Nicolai Ianovici was walking in the rain with a friend at Barnet Marine Park in Burnaby, B.C., around the same time when they, too, caught a glimpse of the killer whales.

The whales were a distance further south from the Hanson's sighting, where Indian Arm meets Burrard Inlet.

Watch the killer whales surfacing off Barnet Marine Park:

A group of two adults and three babies were seen jumping in and out of the water for about fifteen minutes. 0:31

"It was amazing," said Ianovici. "I've been many times in this park but this time was something special."

The friends stayed and watched while Ianovici filmed the scene. He described seeing a group of two adults and three baby orcas jumping out of the water for about fifteen minutes.

Last April, two separate groups of killer whales were spotted swimming in Vancouver's harbour, snacking on seals.

One group of five, a mother and her four offspring swam through the harbour under the Second Narrows Bridge and up into Indian Arm.

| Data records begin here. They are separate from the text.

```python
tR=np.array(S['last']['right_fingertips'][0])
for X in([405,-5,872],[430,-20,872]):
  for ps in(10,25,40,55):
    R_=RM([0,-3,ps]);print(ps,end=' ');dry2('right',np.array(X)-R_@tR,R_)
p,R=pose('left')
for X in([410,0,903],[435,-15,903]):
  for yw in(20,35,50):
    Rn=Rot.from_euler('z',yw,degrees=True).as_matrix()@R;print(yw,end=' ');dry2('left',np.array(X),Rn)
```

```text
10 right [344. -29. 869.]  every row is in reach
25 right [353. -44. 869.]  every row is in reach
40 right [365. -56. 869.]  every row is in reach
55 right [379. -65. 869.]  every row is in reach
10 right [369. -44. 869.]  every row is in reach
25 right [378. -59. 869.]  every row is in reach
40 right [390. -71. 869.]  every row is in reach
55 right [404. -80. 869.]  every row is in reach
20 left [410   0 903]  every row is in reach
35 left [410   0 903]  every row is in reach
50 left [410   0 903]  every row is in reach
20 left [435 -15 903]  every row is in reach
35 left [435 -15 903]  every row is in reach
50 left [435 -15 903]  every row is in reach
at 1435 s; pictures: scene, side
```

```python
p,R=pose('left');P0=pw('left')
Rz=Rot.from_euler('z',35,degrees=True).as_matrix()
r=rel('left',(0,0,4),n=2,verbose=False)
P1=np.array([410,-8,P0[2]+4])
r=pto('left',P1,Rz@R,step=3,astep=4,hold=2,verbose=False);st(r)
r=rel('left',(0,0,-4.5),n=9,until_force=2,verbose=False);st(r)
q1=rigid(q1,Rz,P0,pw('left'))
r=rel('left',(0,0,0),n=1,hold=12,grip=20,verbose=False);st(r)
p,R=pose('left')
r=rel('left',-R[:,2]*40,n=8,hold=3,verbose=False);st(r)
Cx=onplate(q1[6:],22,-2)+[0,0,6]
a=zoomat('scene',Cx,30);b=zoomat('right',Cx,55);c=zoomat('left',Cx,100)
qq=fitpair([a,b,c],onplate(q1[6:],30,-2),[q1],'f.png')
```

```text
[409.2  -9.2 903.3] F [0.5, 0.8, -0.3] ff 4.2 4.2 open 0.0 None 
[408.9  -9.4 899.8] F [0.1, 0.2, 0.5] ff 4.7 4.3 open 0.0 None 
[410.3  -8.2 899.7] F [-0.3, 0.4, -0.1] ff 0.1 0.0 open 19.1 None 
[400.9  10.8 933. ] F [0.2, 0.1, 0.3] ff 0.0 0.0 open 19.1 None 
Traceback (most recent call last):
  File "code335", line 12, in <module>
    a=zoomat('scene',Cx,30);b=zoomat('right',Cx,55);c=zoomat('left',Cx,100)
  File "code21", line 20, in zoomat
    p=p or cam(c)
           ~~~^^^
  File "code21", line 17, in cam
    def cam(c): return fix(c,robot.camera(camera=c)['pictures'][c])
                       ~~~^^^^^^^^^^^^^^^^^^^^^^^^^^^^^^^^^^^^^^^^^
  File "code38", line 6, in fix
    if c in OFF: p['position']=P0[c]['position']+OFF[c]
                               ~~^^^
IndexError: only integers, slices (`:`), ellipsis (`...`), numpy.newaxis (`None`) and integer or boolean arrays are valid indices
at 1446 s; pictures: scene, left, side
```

At that time, Lance Barrett-Lennard, director of the Marine Mammal Research program at Ocean Wise said seeing whales in the harbour was a fairly rare occurrence. 

"I was quite pleased to see that they actually ventured up into Indian Arm, a place that they would have used quite frequently a hundred years ago,"  said Barrett-Lennard.

Hanson said he's encouraged that whales are venturing so far up into Indian Arm, because the noise from nearby industrial activity would normally have kept them out.

"They must have found something to eat within the marine ecosystem. There must be some abundant schooling fish down deep," he said.